Neither are the gross receipts of contractors, sales of informations to agencies of the U.S. in the Philippines for the use of the Philippine Government exempt under Commonwealth Act No. 733. Payment of contractors is made by the Philippine Government in pesos, and the Philippine Government is reimbursed in dollars for such payment as expressly declared in Article V of the Agreement (supra). So, the U.S. Government never paid the contractor-appellant in these cases. In actual practice, the Philippine Government paid the contractor and the U.S. reimbursed the Philippine Government for said payment for depositing dollars with the Philippine dollar reserve in the United States. So that the claim that contractor-appellant was paid out of the U.S. funds by the U.S. is not true to fact or theory.
The second assignment of error refers to the assessment of the percentage tax on P43,750.00 representing amounts deducted from payments due partnership-appellant on its contracts. It is true that the latter did not actually received said amount. Said amount, however, is part of the price agreed to be paid for the services. The contractor was entitled to receive the amount and it actually was credited with it, and had the partnership fulfilled its contract, the said sum would have been received by it. The amount was retained under the contract as damages. Gross receipts are not only those actually received. Crediting the contractor with funds retained actually involves two steps, namely, (1) receipt by the contractor and (2) return by it to the Government in payment of damages due the latter for non-performance of its obligations by the former. Such amounts are, therefore, legal receipts and subject to tax as such.
We will now proceed to the appeal of the Collector of Internal Revenue, who claims that the partnership filed a false or fraudulent return and that, therefore, the surcharge of 25 per cent on the gross receipts of the partnership has not prescribed and that the additional surcharge of 50 per cent for a fraudulent return should also be imposed on the partnership. The evidence of which the Collector of Internal Revenue relies for his claim of fraud on the part of the partnership is the fact that no return was made for the contractor's gross receipts and the further fact that said gross receipts were entered on the partnership books, not upon actual receipt, but on the first day of the month following that in which receipt was actually made. Thus receipts on June 9, 22 and 30, were all posted on July 1, that on August 27, on October 1, those in September 6, 7 and 22, on October 1, and that of March 22, on April 3.
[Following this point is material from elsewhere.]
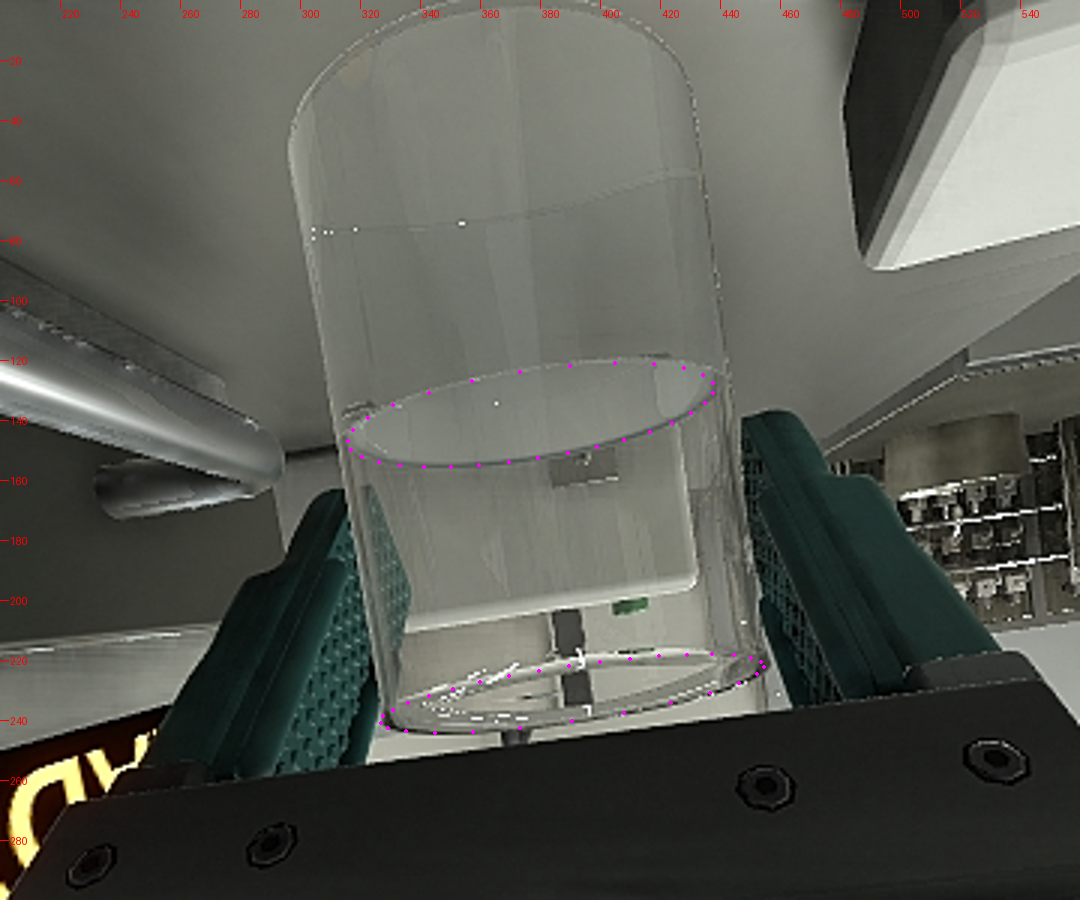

We agree to the ruling of the court below that the failure to file a return and the late posting of receipts on the books of the partnership are not sufficient to prove the existence of fraud. Fraud is never presumed; good faith is. The two circumstances by themselves can not be said to constitute fraud; they both amount to an error, but not fraud. The partnership could have believed in good faith that the rehabilitation projects undertaken jointly by the U.S. Government and the Philippine Government are to be exempt from taxes. As it was not shown that the partnership knew that receipts from U.S. funds were not exempt from taxes, the presumption of good faith was never rebutted.
We find no error in the decision appealed from, and we therefore affirm it in toto, without costs.1âwphïl.nêt
Paras, C. J., Bengzon, Padilla, Montemayor, Bautista Angelo, Concepcion, Endencia, Barrera, and Gutierrez David, JJ., concur.